Stacked metasurfaces for enhancing the emission and extraction rate of single nitrogen-vacancy centers in nanodiamond

Abstract

Dielectric metasurfaces with unique possibilities of manipulating light–matter interaction lead to new insights in exploring spontaneous emission control using single quantum emitters. Here, we study the stacked metasurfaces in one- (1D) and two-dimensions (2D) to enhance the emission rate of a single quantum emitter using the associated optical resonances. The 1D structures with stacked bilayers are investigated to exhibit Tamm plasmon resonance optimized at the zero phonon line (ZPL) of the negative nitrogen-vacancy (NV−) center. The 2D stacked metasurface comprising of two-slots silicon nano-disks is studied for the Kerker condition at ZPL wavelength.
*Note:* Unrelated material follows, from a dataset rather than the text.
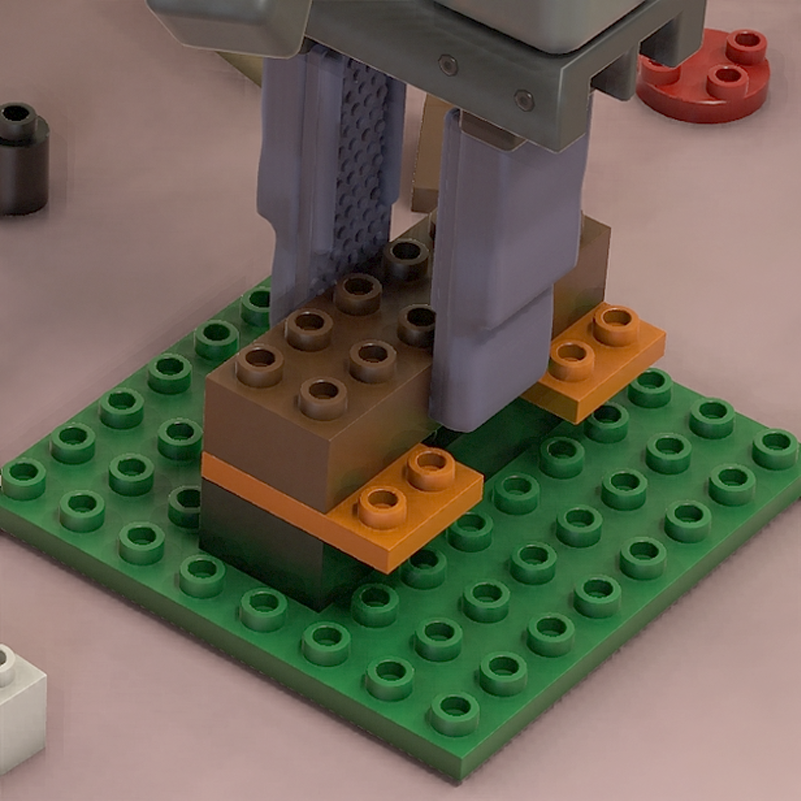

The far-field radiation plots for the 1D and 2D stacked metasurfaces show an increased extraction efficiency rate for the NV− center at ZPL wavelength that reciprocates the localized electric field intensity. The modified local density of optical states results in large Purcell enhancement of 3.8 times and 25 times for the single NV− center integrated with 1D and 2D stacked metasurface, respectively. These results have implications in exploring stacked metasurfaces for applications such as single photon generation and CMOS compatible light sources for on-demand chip integration.